In 2005, I read an incredible nonfiction book that touched me on many levels. It spoke to me personally, as I knew my ancestors had been affected by the subject matter, and as a public servant, I found the public policy aspects very interesting. Additionally, as someone who really enjoys history, it illuminated the past in a profound way. This book has always been one of the 10 titles that I recommend to people.

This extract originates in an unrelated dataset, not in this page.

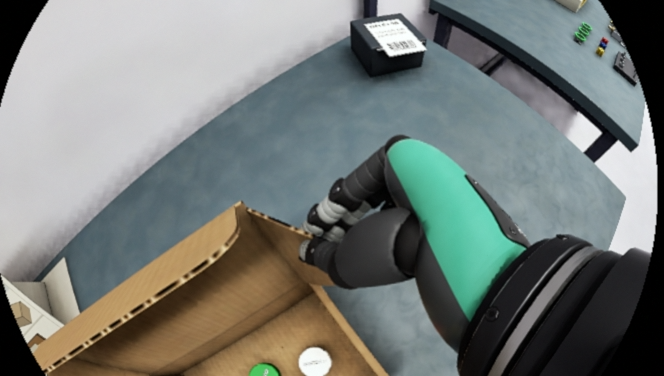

However, as the COVID-19 pandemic affects every one of us, and as people lament, “I don’t think we’ve ever seen anything like this,” I am quick to recommend this book.
The Great Influenza: The Epic Story of the Deadliest Plague in History by John M. Barry is an extraordinary book that chronicles what was known as the “Spanish Flu” pandemic that circled the globe from 1918 through 1920. One of the most interesting points I discovered in the book was how research medicine was really in its infancy at this point.
Even more surprising to me was that the “germ theory” of how disease is spread was not completely understood and had only very recently been considered “settled science.” As hard as it is for us to believe today, this likely meant that many people still didn’t understand why public gatherings were dangerous during a pandemic. This wasn’t all that long ago in the grand scheme of things. In fact, all four of my grandparents were alive during the pandemic.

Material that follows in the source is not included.